Pelas regras em vigor, a tarifa das lotações pode variar de 1,4 a 1,5 vezes o valor pago para as viagens de ônibus. O pedido da associação foi para que a variação ficasse em 1,4, o que levaria a passagem a R$ 6,02. De acordo com Lago, a expectativa era que o valor fosse arredondado para baixo - o que, na prática, eliminaria o reajuste. Mas a decisão da prefeitura foi de jogar a passagem para cima. "Nos causou surpresa. Já estávamos trabalhando com a ideia de que o valor permaneceria igual", diz Lago.
Na visão da ATL, a manutenção da tarifa é "uma sinalização de respeito ao usuário", em um cenário no qual a maioria dos gastos vem sofrendo reajustes. E acaba também tendo um aspecto prático, na medida em que os cinco centavos a mais criariam transtornos na hora do troco. Além disso, argumenta, a diferença acaba sendo "insignificante" em termos de concorrência com outros modais, em especial aplicativos de transporte.
Segundo Lago, o serviço vem enfrentando "queda significativa" no número de passageiros. A diminuição na rentabilidade do sistema está levando os empresários a cogitar remanejo nos itinerários oferecidos, com diminuição de rotas e até extinção de linhas. As alterações precisariam ser aprovadas pela EPTC antes de entrar em vigor.
A EPTC afirma, em nota, que a definição de R$ 6,05 para as lotações ocorre em respeito à Lei Municipal nº 9.229, que define os parâmetros para o transporte coletivo. "Se permanecesse R$ 6,00, seria 1,39 vezes o valor do ônibus, o que se opõe à legislação vigente. A contrariedade da lei pode ocasionar demandas administrativas e judiciais por aqueles que não pactuarem com o pedido da ATL", diz o texto.
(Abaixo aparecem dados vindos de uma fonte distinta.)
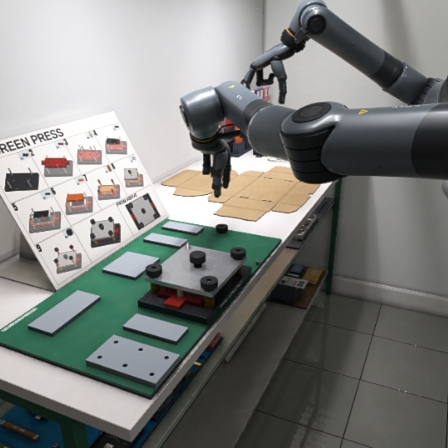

Ainda assim, o órgão garante estar avaliando uma alternativa para conceder o desconto desejado.

Usuários dos cartões TRI lotam posto de recarga no Centro antes de reajuste entrar em vigor

Mais de 11 mil recargas foram registradas, ontem, pela ATP

Mais de 11 mil recargas foram registradas, ontem, pela ATP


FREDY VIEIRA/JC
O movimento foi intenso ontem no posto de recarga de cartões TRI na rua Uruguai, Centro Histórico de Porto Alegre, quando os usuários tentaram aproveitar as últimas horas antes de a nova tarifa entrar em vigor. Coordenadora do serviço, a Associação dos Transportadores de Passageiros (ATP) aponta que 11.831 recargas foram registradas, até o final da tarde, nos três postos na cidade. Além da unidade no Centro, é possível adquirir créditos no cartão TRI no posto do Terminal Triângulo e na sede da ATP, no bairro Petrópolis. O posto central, que concentra a maioria das operações, não costuma registrar mais do que 5 mil recargas em dias úteis.
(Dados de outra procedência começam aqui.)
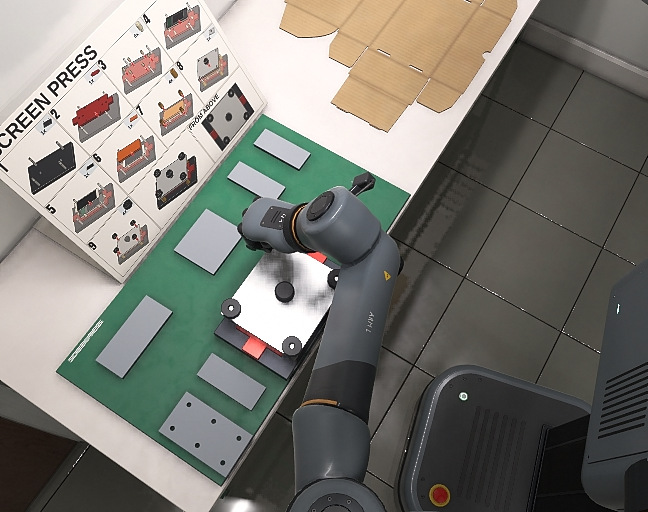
O aumento de passagem aprovado em votação do Conselho Municipal de Transporte Urbano (Comtu), na semana passada, foi de R$ 4,50, apontado originalmente pelo governo municipal. A prefeitura, porém, optou por uma tarifa menor, condicionada ao fim da gratuidade na integração para usuários do cartão TRI. Com a mudança, apenas estudantes farão sem custos a segunda viagem - os demais terão que arcar com 50% do valor caso peguem um segundo ônibus no prazo máximo de uma hora. Segundo a prefeitura, a mudança atinge 11% dos usuários. Desde sua instituição, em 1994, o Comtu nunca rejeitou propostas de reajuste tarifário encaminhadas pelo Executivo.
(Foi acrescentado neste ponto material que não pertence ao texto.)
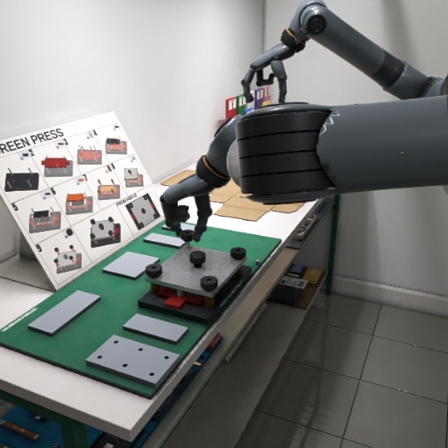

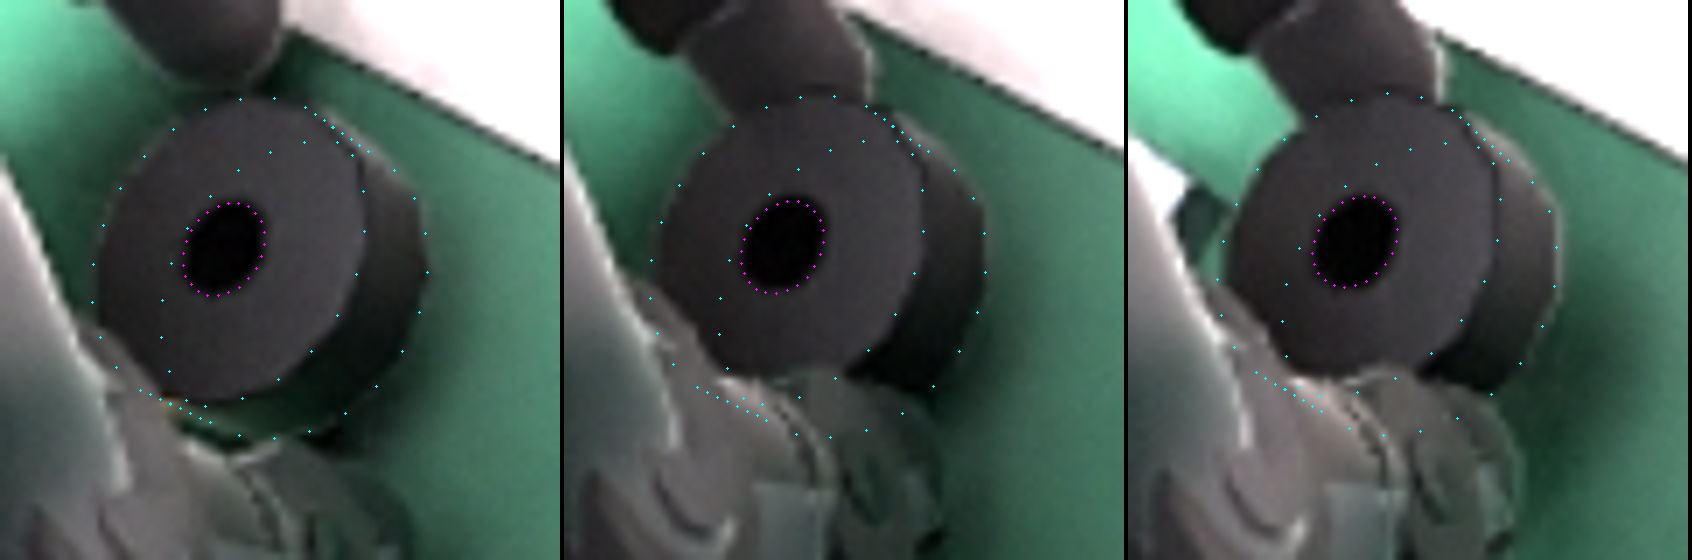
O Executivo também busca, junto à Câmara, aprovar projetos de lei que reduziriam ainda mais os benefícios a determinados grupos, o que permitiriam a cobrança de um valor menor por viagem, em torno dos R$ 4,00. Entre as mudanças defendidas estão o fim da gratuidade para idosos entre 60 e 64 anos, acabar com a presença obrigatória de cobradores nos coletivos e a adoção de um limite de renda familiar para usufruir da meia-passagem estudantil.